Face aux grands décideurs financiers réunis à Washington, la République démocratique du Congo s’est présentée avec des indicateurs solides et une stratégie claire : rassurer, convaincre et consolider la confiance. En marge des Assemblées annuelles 2025 du Fonds monétaire international (FMI) et du Groupe de la Banque mondiale, le ministre des Finances, Doudou Fwamba Likunde Li-Botayi, a conduit une délégation qui a défendu avec assurance les réformes économiques engagées à Kinshasa. Croissance soutenue, inflation maîtrisée et discipline budgétaire ont constitué les piliers de ce plaidoyer, au moment où le pays s’apprête à franchir une nouvelle étape dans la mise en œuvre de son programme économique. Ce rendez-vous de haut niveau est aussi l’occasion de consolider le dialogue avec les bailleurs internationaux et de mobiliser de nouveaux appuis financiers pour accélérer la transformation structurelle de l’économie congolaise.
La République démocratique du Congo s’est invitée au cœur de la scène économique mondiale à l’occasion des Assemblées annuelles du FMI et de la Banque mondiale. Sous la conduite du ministre des Finances, Doudou Fwamba Likunde Li-Botayi, la délégation congolaise a multiplié les rencontres stratégiques pour renforcer la crédibilité financière du pays et consolider ses partenariats avec les bailleurs internationaux.
Le moment fort de cette mission a été la séance de travail tenue au siège du FMI entre la délégation congolaise et l’équipe pays dirigée par Calixte Ahokposi. Autour de la table : le ministre des Finances et le gouverneur de la Banque centrale du Congo, Lolo Wameso Nkwaluloki. Les échanges ont porté sur la situation macroéconomique du pays et la mise en œuvre des engagements pris dans le cadre du programme formel avec le FMI.

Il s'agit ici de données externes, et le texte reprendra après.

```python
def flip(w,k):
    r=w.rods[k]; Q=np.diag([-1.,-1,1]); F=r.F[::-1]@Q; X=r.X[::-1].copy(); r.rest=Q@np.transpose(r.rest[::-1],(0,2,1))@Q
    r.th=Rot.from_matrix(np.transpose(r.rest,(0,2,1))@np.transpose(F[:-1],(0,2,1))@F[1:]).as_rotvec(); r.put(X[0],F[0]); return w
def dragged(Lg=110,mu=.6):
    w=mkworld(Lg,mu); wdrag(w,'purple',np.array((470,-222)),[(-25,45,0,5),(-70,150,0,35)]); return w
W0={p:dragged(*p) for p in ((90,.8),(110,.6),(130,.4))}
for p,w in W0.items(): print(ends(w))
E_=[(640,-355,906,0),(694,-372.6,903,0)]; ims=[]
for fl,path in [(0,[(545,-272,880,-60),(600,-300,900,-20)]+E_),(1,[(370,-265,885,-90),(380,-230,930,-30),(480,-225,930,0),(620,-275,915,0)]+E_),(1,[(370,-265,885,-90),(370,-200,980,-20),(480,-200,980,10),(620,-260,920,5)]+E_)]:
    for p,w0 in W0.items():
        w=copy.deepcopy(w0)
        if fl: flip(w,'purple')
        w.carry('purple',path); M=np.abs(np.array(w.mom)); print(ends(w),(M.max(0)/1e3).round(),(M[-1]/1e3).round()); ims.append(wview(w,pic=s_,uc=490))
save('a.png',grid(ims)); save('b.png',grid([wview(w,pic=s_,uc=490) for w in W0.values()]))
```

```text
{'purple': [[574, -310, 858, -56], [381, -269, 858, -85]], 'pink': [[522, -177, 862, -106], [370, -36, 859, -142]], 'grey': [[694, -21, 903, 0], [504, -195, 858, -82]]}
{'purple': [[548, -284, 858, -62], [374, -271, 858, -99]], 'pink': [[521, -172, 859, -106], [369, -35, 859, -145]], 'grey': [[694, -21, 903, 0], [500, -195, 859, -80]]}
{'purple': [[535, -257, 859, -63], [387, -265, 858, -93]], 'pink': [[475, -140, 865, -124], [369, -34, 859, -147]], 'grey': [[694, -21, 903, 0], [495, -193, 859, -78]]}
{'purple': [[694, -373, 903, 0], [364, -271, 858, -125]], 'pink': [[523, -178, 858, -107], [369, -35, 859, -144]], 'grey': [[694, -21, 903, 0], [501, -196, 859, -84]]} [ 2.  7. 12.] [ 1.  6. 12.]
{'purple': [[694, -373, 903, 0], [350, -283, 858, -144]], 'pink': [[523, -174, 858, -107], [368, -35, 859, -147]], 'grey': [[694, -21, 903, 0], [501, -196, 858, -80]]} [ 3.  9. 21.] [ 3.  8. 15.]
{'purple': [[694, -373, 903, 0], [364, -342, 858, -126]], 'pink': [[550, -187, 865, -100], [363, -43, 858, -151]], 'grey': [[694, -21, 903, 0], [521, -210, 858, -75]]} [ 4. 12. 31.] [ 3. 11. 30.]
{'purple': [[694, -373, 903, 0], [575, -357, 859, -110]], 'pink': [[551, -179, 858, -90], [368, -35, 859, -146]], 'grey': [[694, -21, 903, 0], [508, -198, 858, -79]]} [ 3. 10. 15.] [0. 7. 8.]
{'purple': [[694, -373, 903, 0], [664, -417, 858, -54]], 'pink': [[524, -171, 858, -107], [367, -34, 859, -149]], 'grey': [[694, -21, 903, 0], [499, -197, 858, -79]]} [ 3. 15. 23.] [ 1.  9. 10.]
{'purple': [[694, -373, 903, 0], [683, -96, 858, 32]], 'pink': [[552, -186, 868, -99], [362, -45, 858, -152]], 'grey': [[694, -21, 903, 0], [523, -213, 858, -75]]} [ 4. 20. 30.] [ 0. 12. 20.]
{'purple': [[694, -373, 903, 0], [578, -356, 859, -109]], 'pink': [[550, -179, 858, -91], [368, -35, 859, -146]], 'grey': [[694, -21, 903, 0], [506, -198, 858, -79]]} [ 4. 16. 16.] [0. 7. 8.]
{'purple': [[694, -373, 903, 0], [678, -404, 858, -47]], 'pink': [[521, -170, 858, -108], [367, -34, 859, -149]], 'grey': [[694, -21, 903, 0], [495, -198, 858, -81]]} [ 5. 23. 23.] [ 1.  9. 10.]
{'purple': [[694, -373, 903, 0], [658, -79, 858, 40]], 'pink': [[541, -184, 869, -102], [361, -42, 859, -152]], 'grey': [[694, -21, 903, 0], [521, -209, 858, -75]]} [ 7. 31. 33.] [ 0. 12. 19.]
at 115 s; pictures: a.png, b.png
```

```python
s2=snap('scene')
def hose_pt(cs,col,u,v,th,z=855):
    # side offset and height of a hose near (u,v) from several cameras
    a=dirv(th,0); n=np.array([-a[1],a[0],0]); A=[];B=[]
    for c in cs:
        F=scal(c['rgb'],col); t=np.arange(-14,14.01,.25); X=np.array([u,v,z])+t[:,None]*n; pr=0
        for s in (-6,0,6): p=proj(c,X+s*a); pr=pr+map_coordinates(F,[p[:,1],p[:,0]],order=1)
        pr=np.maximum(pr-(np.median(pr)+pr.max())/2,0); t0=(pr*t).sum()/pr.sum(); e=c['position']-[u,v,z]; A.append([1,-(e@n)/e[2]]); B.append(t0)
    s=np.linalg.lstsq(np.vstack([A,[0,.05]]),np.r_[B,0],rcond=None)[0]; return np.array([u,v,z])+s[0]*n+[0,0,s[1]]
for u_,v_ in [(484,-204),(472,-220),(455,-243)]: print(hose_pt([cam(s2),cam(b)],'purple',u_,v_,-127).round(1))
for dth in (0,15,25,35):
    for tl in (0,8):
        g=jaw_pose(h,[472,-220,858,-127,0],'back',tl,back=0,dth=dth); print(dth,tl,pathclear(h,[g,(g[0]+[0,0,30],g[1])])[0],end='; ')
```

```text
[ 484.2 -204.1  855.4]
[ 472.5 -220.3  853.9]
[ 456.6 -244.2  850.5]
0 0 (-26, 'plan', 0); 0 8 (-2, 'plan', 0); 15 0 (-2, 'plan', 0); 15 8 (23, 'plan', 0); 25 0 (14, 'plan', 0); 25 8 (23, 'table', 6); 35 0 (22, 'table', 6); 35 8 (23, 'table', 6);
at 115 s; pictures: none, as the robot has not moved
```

Des indicateurs solides et des réformes structurantes salués par le FMI
Dans son intervention, Doudou Fwamba a mis en avant la résilience économique de la RDC, marquée par une croissance de 6,5 % en 2024, une inflation ramenée à 7,7 % en glissement annuel — contre 23,8 % en décembre 2023 — et une stabilité monétaire maintenue malgré les turbulences liées à l’appréciation du franc congolais. Le ministre a souligné la bonne tenue des finances publiques : les recettes domestiques mobilisées ont atteint 21 884 milliards de CDF à fin septembre 2025, dépassant les prévisions de 20 811 milliards CDF, soit un taux de réalisation de 105 %.
Le gouverneur de la Banque centrale a, pour sa part, rassuré les partenaires sur la capacité des autorités monétaires et budgétaires à préserver la stabilité macroéconomique. Il a rappelé les mesures récentes, dont la revalorisation de la réserve obligatoire, qui ont permis d’absorber les tensions sur le marché des changes.
Le chef de mission du FMI a annoncé une prochaine visite à Kinshasa dans le cadre de la deuxième revue du programme soutenu par la Facilité élargie de crédit (FEC). Si les objectifs quantitatifs et repères structurels sont atteints, la RDC pourrait bénéficier d’un appui financier supplémentaire, à la fois pour renforcer les réserves de change et soutenir le budget national.
Le ministre a également rappelé les réformes en cours — notamment le déploiement du Compte unique du Trésor et la facture normalisée — traduisant la volonté du gouvernement d’améliorer la transparence et la discipline dans la gestion publique. Ces avancées renforcent la position du pays dans ses discussions avec les bailleurs et les agences de notation souveraines.
Au-delà des chiffres, Kinshasa entend démontrer que cette stabilité macroéconomique n’est pas un simple acquis technique, mais un levier pour améliorer le pouvoir d’achat, renforcer la prévisibilité économique et accélérer le développement structurel. Par cette participation active, la RDC affirme sa place parmi les économies africaines résilientes et ouvertes à des partenariats durables.